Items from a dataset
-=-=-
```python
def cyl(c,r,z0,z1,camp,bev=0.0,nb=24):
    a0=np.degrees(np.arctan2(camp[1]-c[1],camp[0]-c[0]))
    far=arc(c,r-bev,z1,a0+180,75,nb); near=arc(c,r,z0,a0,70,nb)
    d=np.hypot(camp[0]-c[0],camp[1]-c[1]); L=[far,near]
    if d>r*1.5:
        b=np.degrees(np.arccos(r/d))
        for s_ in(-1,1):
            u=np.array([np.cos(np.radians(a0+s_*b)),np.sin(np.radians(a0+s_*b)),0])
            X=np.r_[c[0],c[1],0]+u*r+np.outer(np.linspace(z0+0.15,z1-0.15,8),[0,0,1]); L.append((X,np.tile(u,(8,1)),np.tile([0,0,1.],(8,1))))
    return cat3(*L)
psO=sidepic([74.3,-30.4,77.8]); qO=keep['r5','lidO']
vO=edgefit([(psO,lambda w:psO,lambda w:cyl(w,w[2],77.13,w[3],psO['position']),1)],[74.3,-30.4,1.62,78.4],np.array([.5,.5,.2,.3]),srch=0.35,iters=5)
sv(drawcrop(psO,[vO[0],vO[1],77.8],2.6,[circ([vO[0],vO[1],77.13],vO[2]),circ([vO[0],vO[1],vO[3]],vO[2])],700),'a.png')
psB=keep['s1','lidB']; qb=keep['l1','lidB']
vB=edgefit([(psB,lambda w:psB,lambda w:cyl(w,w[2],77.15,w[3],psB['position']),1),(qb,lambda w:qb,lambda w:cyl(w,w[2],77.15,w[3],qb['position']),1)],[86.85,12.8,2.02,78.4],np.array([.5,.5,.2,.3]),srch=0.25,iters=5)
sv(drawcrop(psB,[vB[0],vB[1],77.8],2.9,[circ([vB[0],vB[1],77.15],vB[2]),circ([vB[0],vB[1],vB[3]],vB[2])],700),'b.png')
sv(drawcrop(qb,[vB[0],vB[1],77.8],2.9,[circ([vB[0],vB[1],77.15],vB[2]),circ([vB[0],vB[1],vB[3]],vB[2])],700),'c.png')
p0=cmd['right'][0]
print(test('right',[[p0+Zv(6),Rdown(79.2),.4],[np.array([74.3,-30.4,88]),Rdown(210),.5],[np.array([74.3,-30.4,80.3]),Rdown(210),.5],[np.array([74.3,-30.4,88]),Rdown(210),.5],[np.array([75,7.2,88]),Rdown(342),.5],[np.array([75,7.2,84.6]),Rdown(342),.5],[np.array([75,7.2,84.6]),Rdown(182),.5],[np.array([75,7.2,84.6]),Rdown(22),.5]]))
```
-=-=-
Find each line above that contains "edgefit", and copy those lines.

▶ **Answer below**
vO=edgefit([(psO,lambda w:psO,lambda w:cyl(w,w[2],77.13,w[3],psO['position']),1)],[74.3,-30.4,1.62,78.4],np.array([.5,.5,.2,.3]),srch=0.35,iters=5)
vB=edgefit([(psB,lambda w:psB,lambda w:cyl(w,w[2],77.15,w[3],psB['position']),1),(qb,lambda w:qb,lambda w:cyl(w,w[2],77.15,w[3],qb['position']),1)],[86.85,12.8,2.02,78.4],np.array([.5,.5,.2,.3]),srch=0.25,iters=5)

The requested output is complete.